Irwan Adnan : Masih Banyak Penjual Coto dan Sop Saudara Tak Patuh Bayar Pajak

15 August 2019 02:17
Irwan Adnan : Masih Banyak Penjual Coto dan Sop Saudara Tak Patuh Bayar Pajak

POSMAKASSAR.COM – Rendahnya rasio penerimaan pajak membuat target perolehan pajak di Kota Makassar negatif dari target, dan minusnya pencapaian penerimaan pajak di Kota Makassar diprediksi bakal terjadi tahun ini.

Kepala Badan Pendapatan Daerah (Bapenda) Kota Makassar, Irwan Adnan menilai menurunnya perolehan pajak itu disebabkan oleh beberapa faktor, salah satunya banyaknya wajib pajak yang tidak taat membayar pajak.

“Ini akan kita evaluasi terus, di tahap pertama kan sudah ada Rp 500 miliar. Dan, masih ada tahap kedua dan ketiga. Sistem penarikan pajak juga berbeda sistemnya,” kata Irwan, di Hotel Singgasana Jalan Kajolalido, Rabu (14/8/2019).

Salah satu menurunnya perolehan pajak tersebut, kata dia, karena para pengusaha lokal di Makassar masih banyak yang tidak taat pajak. Sebaliknya, para pengusaha besar dan frenchise justru menjadi wajib pajak yang taat akan kewajiban pajaknya.
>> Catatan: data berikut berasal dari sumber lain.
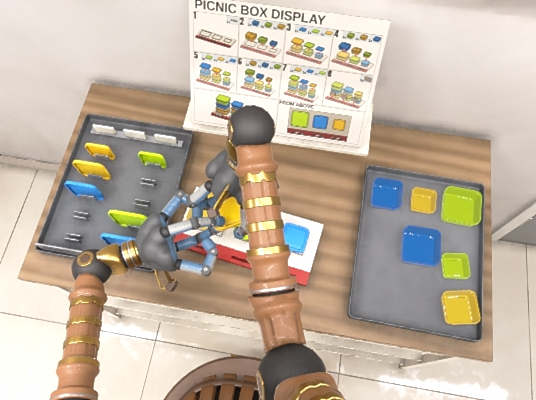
“Justru pengusaha lokal seperti penjual coto dan sop saudara yang bertebaran dimana-mana, malah yang tidak patuh membayar pajak. Ada ji juga membayar tetapi lebih banyak yang tidak bayar pajaknya,” katanya.
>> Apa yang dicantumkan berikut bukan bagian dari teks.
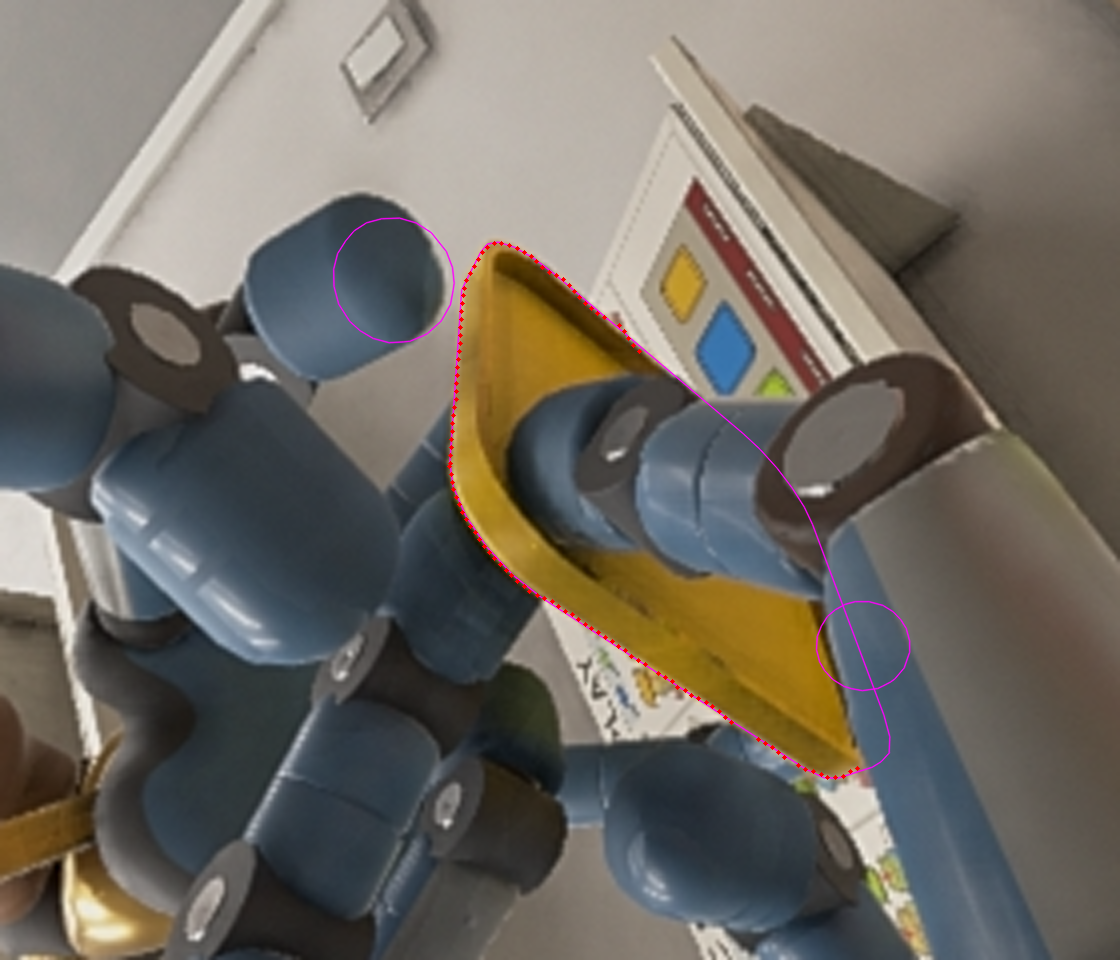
Meski demikian, pihaknya masih koperatif dan berharap para pengusaha lokal itu bisa menyadari kewajibannya untuk taat membayar pajaknya.

“Kita masih terus berupaya untuk memberikan pemahaman yang lebih baik tentunya, dengan memberikan pembinaan. Akan tetapi jika itu terus berlanjut, tentu kita akan lakukan tindakan tegas juga pada akhirnya,” pungkasnya

Menurutnya, dalam waktu dekat pihaknya bakal merilis beberapa restoran dan hotel yang sudah membayar bagus dan yang belum. Hal itu, kata dia, sebagai bentuk apresiasi sekaligus menjadi teguran.

Sementara, Kepala Kejaksaan Negeri (Kajari) Makassar, Dicky Rachmat Raharjo mengaku siap melakukan pendampingan kepada Pemerintah Kota dalam hal mengoptimalkan PAD Makassar.

“Selama ini Kejaksaan turut berperan aktif juga mendampingi pemerintah kota terutama Bapenda. Namun, selama ini sifatnya masih tidak langsung,” ujar Dicky.

Dengan adanya MoU kali ini, katanya, dia berharap pendampingan jaksa pengacara negara ini bisa lebih cepat.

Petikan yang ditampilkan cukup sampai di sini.